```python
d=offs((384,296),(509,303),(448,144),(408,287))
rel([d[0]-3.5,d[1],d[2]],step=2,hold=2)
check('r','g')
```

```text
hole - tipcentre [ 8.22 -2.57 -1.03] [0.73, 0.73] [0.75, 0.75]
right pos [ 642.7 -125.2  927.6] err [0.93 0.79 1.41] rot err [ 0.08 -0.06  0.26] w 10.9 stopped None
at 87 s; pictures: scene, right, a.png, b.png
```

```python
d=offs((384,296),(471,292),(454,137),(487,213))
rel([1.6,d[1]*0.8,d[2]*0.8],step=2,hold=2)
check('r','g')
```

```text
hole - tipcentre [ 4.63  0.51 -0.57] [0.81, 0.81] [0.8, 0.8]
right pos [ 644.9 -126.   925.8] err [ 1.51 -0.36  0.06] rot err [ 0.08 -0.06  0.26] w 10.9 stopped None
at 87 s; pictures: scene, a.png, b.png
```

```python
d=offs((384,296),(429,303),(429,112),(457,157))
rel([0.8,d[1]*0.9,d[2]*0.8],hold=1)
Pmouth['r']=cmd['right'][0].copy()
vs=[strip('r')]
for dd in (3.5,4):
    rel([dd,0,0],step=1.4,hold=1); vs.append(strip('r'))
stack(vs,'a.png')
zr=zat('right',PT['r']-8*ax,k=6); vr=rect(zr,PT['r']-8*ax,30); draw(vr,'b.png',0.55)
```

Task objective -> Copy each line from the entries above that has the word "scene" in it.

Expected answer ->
at 87 s; pictures: scene, right, a.png, b.png
at 87 s; pictures: scene, a.png, b.png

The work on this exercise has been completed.